Can you tell me if she had found this job when she moved here? Past perfect continuous Had she been living here long when she met you? Can you tell me if she had been living here long when she met you? Future simple with 'will' Will she start her new job next week? Can you tell me if she will start her new job next week? Future simple with 'going to' Is it going to rain later? Can you tell me if it is going to rain later? Future continuous Will Lisa be meeting the boss later?

Can you tell me if Lisa will be meeting the boss later? Future perfect Will he have finished the report by tonight? Can you tell me if he will have finished the report by tonight? Future perfect continuous Will he have been studying French for twenty years when he retires? Can you tell me if he will have been studying French for twenty years when he retires?

Modal verbs Should we start now? Can you tell me if we should start now? Can you tell me if David lives in London? Past simple with any verb except 'be' Did Amanda call John yesterday? Can you tell me if Amanda called John yesterday? We don't need to use inversion. Again, we also don't usually need to 'backshift' change the tense of the verb as we do with reported questions. To change a direct question to an indirect question for tenses that make questions using inversion, you just add 'if' and change the word order back to a normal positive sentence.

Tell me what you want or would like two have

Can you tell me why he is unhappy? Present continuous When is the restaurant closing? Can you tell me when the restaurant is closing? Past simple with 'be' Why was he late for the meeting? Can you tell me why he was late for the meeting? Past continuous What were you doing at 3pm? Can you tell me what you were doing at 3pm?

Tell me what you want or would like two have

Present perfect Where has Lucy been? Can you tell me where Lucy has been? Present perfect continuous How long has she been living here? Can you tell me how long she has been living here? Past perfect Why had she quit her job before she moved here?

Tell me what you want or would like two have

Can you tell me why she had quit her job before she moved here? Past perfect continuous How long had she been living here when she met you? Can you tell me how long she had been living here when she met you? Future simple with 'will' When will she start her new job? Can you tell me when she will start her new job? Future simple with 'going to' When is it going to rain? Can you tell me when it is going to rain? Future continuous What time will Lisa be meeting the boss?

Can you tell me what time Lisa will be meeting the boss? Future perfect When will he have finished the report? Can you tell me when he will have finished the report? Future perfect continuous How long will he have been studying French when he retires?

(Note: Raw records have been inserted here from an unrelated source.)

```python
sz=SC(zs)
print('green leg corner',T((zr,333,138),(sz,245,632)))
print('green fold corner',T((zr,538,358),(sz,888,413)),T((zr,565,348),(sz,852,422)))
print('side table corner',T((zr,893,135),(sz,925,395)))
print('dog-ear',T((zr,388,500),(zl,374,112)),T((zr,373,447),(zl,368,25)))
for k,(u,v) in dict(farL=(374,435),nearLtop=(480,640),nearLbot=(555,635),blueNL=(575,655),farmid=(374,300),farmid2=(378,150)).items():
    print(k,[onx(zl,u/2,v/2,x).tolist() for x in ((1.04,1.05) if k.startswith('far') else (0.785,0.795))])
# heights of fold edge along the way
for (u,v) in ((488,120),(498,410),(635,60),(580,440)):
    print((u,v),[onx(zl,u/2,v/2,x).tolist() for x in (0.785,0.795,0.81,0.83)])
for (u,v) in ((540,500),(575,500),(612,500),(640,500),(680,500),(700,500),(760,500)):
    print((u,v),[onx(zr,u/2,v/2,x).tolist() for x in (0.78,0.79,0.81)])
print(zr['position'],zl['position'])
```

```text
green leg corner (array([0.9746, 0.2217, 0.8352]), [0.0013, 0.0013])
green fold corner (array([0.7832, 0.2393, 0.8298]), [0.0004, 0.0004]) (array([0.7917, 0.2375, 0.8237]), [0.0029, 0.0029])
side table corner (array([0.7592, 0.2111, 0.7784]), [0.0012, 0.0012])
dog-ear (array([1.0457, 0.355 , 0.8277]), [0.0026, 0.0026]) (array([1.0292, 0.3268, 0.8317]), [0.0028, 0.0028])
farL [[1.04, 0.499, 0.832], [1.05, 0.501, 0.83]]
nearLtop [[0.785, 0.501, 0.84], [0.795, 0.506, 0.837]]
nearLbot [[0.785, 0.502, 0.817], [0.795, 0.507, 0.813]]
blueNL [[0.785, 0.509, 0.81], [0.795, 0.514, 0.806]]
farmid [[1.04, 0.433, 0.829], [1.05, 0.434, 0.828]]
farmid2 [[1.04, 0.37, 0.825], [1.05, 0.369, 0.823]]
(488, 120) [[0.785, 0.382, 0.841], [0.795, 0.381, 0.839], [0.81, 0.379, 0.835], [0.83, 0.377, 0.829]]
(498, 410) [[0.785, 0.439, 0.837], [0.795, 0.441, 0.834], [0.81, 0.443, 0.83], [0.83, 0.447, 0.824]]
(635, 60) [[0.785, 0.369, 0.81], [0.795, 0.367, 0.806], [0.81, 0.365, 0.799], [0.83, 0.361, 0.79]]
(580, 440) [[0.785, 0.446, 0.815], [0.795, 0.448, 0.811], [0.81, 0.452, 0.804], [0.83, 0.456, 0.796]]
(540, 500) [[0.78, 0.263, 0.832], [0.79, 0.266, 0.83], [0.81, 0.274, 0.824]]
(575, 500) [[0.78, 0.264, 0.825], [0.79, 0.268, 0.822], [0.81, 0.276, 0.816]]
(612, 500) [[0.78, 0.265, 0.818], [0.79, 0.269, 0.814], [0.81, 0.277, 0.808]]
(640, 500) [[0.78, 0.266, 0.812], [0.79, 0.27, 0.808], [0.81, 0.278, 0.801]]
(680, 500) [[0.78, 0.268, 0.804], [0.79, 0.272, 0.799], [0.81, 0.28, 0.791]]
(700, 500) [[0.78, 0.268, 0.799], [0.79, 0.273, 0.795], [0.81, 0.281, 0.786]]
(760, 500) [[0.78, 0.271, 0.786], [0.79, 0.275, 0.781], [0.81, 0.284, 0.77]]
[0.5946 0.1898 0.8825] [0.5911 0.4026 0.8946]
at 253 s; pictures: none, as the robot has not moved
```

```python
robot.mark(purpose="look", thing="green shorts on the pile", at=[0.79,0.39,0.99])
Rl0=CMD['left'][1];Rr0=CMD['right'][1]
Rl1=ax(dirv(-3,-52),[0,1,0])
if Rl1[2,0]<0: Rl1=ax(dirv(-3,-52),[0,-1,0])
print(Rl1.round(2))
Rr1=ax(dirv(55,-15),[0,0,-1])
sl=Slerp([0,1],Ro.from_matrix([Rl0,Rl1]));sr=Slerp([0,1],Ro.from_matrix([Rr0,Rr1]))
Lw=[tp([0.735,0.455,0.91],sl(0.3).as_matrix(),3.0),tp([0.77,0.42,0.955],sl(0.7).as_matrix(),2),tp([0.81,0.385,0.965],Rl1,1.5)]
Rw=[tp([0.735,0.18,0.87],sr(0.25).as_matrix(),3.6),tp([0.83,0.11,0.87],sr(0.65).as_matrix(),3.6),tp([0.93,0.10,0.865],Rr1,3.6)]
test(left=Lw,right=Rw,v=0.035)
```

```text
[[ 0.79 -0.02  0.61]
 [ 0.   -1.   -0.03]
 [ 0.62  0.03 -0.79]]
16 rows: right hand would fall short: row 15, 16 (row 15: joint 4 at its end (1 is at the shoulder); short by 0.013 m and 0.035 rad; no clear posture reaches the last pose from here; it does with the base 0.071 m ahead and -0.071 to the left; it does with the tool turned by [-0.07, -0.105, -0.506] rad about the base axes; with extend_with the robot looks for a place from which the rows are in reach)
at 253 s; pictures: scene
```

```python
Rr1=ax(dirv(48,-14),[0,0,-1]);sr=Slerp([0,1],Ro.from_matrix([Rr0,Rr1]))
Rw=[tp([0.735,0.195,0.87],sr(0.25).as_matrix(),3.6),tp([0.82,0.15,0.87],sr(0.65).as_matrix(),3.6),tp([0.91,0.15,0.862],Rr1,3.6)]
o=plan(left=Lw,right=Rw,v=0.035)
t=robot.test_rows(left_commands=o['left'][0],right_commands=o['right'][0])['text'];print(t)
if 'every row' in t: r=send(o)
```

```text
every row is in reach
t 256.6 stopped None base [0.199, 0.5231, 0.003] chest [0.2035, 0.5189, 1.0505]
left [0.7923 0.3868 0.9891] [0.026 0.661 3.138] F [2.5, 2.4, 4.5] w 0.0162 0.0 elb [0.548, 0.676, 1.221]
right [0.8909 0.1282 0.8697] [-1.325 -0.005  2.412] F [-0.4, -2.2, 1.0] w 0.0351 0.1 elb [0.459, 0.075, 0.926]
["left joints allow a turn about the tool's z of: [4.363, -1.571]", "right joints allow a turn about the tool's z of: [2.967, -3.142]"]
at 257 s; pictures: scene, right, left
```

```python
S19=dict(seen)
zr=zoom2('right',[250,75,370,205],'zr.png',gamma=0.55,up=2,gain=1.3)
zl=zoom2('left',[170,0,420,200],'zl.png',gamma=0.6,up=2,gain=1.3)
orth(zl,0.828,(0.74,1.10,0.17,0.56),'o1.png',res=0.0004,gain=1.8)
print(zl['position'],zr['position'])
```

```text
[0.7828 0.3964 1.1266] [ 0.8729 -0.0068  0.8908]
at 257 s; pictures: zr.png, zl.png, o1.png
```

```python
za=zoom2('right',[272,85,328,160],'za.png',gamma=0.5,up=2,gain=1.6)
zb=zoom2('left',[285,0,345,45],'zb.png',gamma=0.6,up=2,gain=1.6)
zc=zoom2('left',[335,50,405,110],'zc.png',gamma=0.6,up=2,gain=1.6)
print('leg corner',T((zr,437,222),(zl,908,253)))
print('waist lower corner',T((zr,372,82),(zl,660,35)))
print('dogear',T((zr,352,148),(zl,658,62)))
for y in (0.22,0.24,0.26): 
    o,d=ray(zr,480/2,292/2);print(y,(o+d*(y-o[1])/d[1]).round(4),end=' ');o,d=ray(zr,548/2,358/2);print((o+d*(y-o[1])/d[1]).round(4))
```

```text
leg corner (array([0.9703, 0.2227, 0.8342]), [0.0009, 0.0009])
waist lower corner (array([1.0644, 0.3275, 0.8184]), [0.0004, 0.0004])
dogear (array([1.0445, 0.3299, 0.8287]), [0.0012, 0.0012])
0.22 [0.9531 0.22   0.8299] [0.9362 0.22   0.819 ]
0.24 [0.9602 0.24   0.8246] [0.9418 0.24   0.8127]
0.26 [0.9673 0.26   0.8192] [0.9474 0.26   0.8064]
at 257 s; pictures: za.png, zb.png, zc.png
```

Can you tell me how long he will have been studying French when he retires? Modal verbs What should we do now? Can you tell me what we should do now?

Instead, we use a question word and then normal positive sentence word order. Can you tell me where David lives? Past simple with any verb except 'be' Why did Amanda call John yesterday? Can you tell me why Amanda called John yesterday? Common Problems It can be difficult to remember to put the verb after the subject, especially when the indirect question is in the present simple tense of 'be'. For example, we need to say: Could you tell me where the station is?

Tell me what you want or would like two have

NOT: Could you tell me where is the station? Try Indirect Questions Exercise 1 with the present simple tense here. Try Indirect Questions Exercise 2 with the past simple tense here. Try Indirect Questions Exercise 3 with modal verbs here.